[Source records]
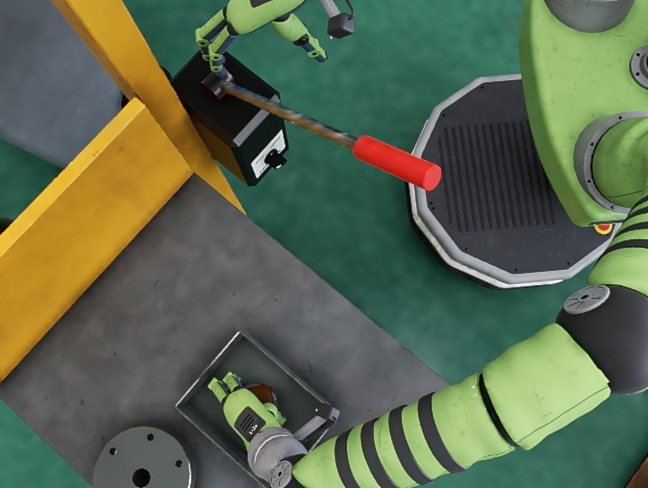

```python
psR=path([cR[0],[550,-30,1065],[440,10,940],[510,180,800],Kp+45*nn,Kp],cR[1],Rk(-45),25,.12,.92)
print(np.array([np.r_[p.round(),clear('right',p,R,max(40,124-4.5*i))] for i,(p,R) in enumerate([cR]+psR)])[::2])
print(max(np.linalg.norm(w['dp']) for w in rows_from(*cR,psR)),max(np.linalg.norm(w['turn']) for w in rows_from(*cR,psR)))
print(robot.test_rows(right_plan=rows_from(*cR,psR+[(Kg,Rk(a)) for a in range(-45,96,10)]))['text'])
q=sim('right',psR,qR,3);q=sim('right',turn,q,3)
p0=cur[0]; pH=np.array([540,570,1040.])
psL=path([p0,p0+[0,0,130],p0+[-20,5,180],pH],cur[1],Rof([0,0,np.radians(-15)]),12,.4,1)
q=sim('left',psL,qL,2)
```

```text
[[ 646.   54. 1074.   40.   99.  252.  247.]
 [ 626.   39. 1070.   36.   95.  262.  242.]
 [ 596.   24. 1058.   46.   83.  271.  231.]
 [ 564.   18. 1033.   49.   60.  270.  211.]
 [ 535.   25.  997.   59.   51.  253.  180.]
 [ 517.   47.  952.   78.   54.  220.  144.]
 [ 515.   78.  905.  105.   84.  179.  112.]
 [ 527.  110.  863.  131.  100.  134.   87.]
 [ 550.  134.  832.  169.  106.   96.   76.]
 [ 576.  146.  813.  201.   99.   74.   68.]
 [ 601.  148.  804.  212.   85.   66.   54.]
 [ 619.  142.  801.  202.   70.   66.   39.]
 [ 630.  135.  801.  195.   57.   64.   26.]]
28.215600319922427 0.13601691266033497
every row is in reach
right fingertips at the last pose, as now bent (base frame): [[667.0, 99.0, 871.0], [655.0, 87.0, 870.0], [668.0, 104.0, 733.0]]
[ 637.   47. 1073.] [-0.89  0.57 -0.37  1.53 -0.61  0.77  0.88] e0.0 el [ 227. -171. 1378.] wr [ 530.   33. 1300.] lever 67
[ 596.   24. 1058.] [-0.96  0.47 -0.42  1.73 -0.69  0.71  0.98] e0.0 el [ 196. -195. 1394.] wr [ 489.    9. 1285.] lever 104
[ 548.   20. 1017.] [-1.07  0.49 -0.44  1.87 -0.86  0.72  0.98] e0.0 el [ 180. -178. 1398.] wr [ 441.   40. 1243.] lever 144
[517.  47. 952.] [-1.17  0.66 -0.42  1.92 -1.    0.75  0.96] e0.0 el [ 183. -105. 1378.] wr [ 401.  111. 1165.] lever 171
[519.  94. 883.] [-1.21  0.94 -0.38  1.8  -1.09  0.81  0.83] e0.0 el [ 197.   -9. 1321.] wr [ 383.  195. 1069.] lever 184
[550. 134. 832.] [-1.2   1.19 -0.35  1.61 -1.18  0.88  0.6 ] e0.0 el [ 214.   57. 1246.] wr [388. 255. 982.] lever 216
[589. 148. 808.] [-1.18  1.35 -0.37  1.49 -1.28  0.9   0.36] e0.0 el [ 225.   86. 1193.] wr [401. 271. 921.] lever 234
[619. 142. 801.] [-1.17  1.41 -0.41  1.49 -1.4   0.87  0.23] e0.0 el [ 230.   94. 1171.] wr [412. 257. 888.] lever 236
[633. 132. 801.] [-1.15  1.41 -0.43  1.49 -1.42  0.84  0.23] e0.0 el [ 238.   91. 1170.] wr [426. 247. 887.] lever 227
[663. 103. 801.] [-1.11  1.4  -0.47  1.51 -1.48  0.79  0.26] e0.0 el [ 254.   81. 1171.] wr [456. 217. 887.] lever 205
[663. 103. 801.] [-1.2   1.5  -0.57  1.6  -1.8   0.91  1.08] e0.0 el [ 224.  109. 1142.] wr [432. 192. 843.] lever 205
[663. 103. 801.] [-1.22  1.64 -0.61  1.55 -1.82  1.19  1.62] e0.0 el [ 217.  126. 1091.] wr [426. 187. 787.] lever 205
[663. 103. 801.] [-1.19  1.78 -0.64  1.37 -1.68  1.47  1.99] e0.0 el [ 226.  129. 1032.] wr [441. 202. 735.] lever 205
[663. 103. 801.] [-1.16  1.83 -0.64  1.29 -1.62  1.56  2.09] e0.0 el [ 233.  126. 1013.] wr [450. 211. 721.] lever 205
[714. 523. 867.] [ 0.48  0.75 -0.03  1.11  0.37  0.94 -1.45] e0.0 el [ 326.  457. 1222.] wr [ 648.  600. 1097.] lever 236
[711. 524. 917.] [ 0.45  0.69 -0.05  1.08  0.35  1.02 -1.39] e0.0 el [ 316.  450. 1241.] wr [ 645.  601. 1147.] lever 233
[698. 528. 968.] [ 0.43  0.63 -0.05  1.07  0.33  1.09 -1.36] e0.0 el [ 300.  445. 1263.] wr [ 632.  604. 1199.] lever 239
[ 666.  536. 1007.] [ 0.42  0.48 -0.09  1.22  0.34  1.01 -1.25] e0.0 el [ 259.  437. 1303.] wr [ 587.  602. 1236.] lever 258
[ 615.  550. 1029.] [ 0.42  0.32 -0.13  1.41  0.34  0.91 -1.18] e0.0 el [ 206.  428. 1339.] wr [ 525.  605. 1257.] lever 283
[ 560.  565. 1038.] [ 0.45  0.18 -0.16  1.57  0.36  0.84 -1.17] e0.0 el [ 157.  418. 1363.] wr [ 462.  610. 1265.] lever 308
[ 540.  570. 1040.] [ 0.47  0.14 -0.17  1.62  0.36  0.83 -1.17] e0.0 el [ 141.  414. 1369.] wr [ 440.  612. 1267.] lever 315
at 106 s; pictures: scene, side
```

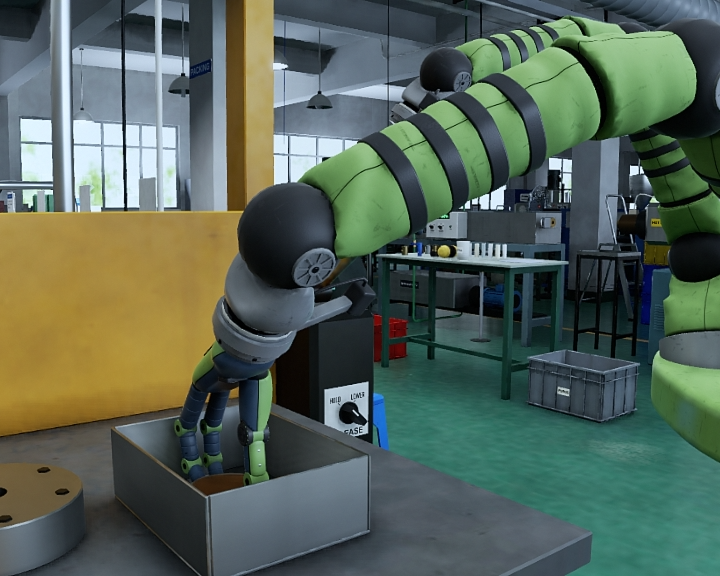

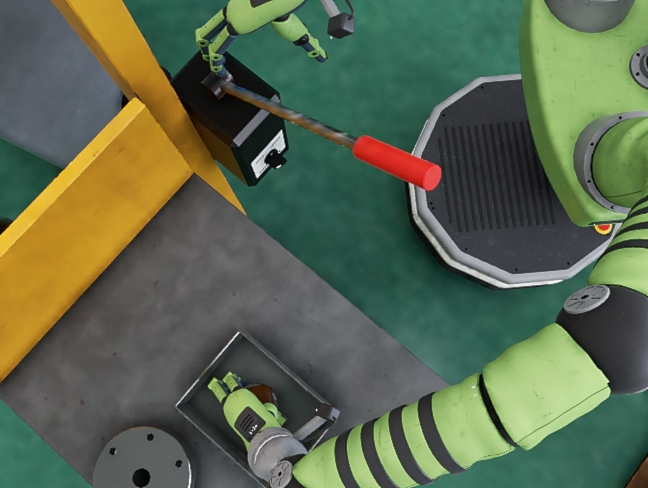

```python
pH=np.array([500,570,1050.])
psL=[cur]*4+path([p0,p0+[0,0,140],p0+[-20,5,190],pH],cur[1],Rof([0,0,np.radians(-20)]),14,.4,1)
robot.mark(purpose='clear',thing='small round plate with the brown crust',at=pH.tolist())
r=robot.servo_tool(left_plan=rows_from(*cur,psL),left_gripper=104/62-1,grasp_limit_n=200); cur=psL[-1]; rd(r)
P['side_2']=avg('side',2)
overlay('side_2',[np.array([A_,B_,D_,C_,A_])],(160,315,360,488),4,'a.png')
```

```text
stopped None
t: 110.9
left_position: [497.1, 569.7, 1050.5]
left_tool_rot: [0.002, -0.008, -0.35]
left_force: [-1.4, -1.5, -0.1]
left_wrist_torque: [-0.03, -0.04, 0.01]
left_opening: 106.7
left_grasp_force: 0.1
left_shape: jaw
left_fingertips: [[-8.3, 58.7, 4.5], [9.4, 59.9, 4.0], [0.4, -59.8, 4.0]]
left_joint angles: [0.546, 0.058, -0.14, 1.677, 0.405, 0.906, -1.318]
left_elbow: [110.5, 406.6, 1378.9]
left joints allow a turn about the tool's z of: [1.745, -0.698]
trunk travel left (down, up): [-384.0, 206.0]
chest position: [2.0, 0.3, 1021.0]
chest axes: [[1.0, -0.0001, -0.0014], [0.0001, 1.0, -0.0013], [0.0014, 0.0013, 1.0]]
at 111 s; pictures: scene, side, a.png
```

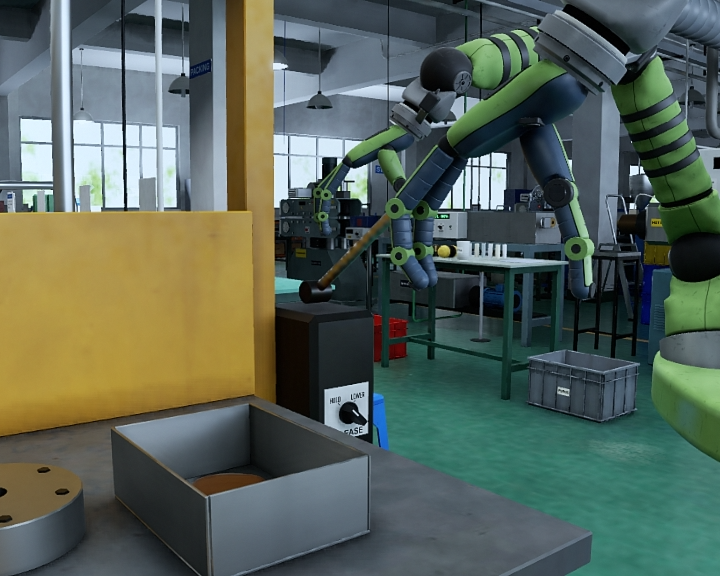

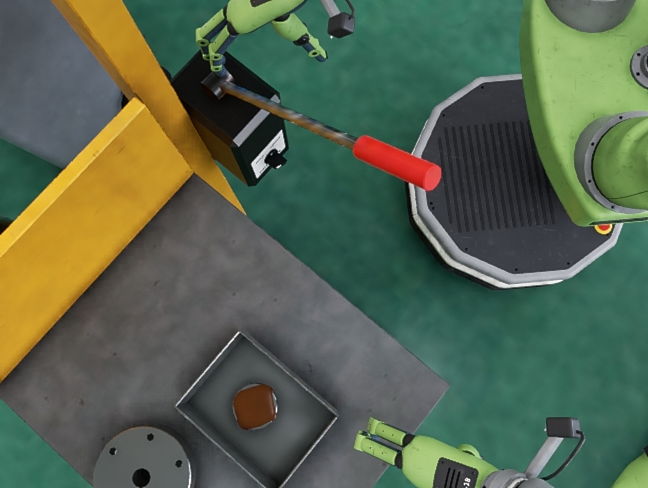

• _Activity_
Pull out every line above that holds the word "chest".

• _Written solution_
chest position: [2.0, 0.3, 1021.0]
chest axes: [[1.0, -0.0001, -0.0014], [0.0001, 1.0, -0.0013], [0.0014, 0.0013, 1.0]]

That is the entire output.